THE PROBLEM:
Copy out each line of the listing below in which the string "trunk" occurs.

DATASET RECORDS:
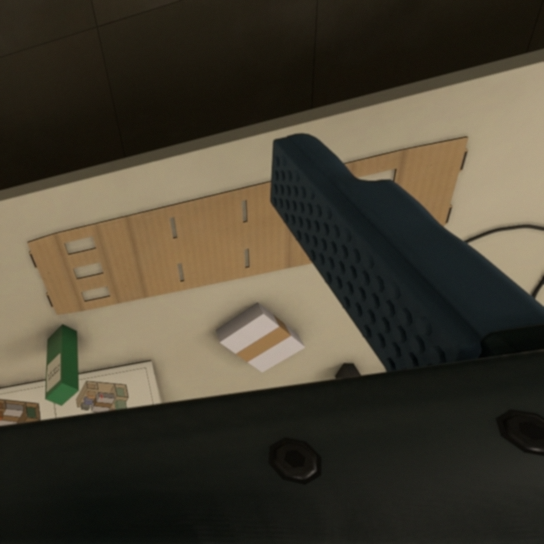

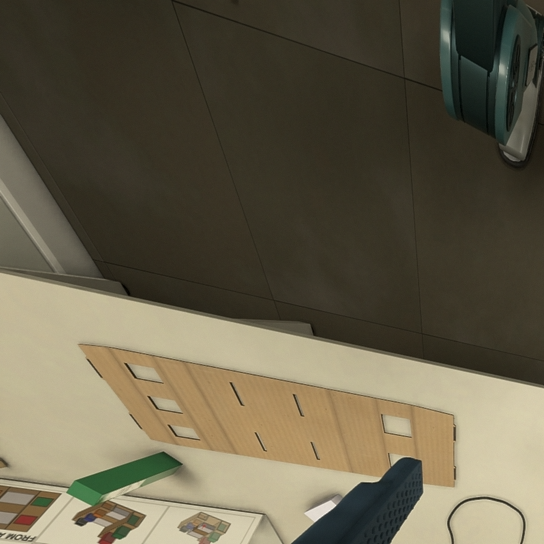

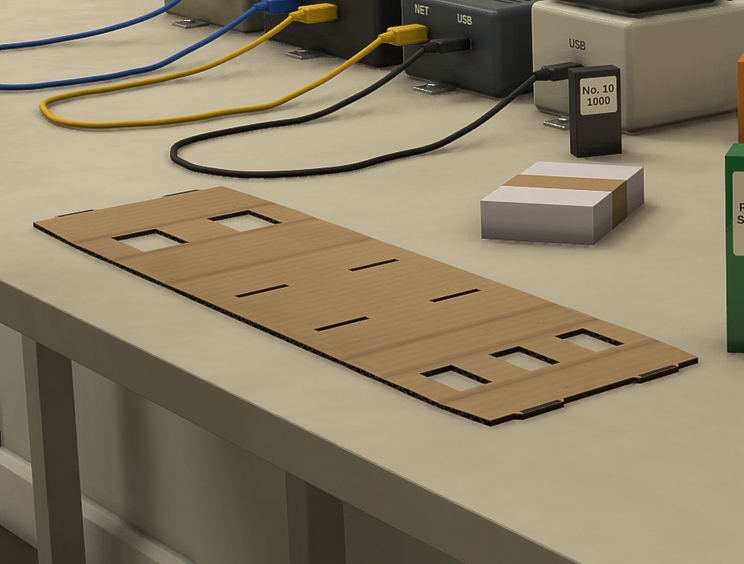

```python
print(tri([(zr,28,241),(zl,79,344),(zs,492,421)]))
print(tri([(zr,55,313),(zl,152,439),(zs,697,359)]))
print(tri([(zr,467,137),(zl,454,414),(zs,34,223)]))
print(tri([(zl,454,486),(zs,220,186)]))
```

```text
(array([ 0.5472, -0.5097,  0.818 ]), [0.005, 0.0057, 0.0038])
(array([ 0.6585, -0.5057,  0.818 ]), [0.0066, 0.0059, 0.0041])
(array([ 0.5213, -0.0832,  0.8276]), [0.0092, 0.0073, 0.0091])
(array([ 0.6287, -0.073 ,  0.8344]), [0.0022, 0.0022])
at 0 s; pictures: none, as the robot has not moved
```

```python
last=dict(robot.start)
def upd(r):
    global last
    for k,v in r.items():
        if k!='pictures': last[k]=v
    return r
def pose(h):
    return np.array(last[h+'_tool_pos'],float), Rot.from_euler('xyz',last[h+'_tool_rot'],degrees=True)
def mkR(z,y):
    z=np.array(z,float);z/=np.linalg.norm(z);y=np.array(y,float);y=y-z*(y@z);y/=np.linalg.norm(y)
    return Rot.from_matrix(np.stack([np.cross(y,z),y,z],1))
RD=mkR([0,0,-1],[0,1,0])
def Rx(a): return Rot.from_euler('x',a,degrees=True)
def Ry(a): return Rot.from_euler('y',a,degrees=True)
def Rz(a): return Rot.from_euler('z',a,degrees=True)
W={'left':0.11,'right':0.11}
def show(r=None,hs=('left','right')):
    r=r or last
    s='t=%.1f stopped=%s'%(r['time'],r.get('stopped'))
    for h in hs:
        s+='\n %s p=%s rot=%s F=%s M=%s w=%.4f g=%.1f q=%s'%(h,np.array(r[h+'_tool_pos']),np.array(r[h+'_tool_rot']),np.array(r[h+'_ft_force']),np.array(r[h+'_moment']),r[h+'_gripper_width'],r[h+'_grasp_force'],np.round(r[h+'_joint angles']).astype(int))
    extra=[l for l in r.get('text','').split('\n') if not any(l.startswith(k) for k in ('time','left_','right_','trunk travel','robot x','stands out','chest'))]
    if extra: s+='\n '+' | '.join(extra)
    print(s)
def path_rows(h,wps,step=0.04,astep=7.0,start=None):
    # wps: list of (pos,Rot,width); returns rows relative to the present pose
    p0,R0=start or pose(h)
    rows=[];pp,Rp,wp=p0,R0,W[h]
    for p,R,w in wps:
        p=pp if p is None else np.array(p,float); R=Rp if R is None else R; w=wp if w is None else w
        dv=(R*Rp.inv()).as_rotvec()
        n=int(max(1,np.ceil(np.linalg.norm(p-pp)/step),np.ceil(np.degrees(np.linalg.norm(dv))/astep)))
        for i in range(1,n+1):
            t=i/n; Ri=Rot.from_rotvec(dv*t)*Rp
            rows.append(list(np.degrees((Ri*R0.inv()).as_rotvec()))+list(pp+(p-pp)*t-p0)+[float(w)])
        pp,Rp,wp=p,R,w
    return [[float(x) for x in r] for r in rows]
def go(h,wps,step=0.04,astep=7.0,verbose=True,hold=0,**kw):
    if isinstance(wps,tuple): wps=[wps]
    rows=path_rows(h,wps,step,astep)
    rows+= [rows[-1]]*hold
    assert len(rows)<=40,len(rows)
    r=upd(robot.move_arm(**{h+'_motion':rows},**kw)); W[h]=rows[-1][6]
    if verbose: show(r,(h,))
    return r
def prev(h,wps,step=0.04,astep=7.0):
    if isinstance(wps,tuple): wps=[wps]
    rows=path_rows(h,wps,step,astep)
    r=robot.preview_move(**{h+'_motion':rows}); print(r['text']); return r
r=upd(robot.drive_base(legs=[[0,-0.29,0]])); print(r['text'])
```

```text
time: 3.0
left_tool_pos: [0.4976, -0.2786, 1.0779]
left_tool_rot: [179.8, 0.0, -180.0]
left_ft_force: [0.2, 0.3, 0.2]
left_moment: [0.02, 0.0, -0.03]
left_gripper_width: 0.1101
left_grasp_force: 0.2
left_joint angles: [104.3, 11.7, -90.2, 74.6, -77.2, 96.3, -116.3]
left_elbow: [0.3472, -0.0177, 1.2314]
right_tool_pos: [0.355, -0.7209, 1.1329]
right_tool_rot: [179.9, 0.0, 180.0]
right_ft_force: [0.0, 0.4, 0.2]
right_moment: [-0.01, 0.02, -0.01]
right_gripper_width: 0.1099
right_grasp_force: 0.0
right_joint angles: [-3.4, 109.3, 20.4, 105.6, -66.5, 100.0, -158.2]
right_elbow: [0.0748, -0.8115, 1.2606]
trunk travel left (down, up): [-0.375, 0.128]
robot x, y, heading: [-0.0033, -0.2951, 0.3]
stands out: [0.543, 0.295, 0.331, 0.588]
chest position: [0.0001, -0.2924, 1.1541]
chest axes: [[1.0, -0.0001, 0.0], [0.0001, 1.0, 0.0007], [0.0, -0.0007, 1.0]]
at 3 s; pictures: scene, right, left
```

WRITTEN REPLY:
    extra=[l for l in r.get('text','').split('\n') if not any(l.startswith(k) for k in ('time','left_','right_','trunk travel','robot x','stands out','chest'))]
trunk travel left (down, up): [-0.375, 0.128]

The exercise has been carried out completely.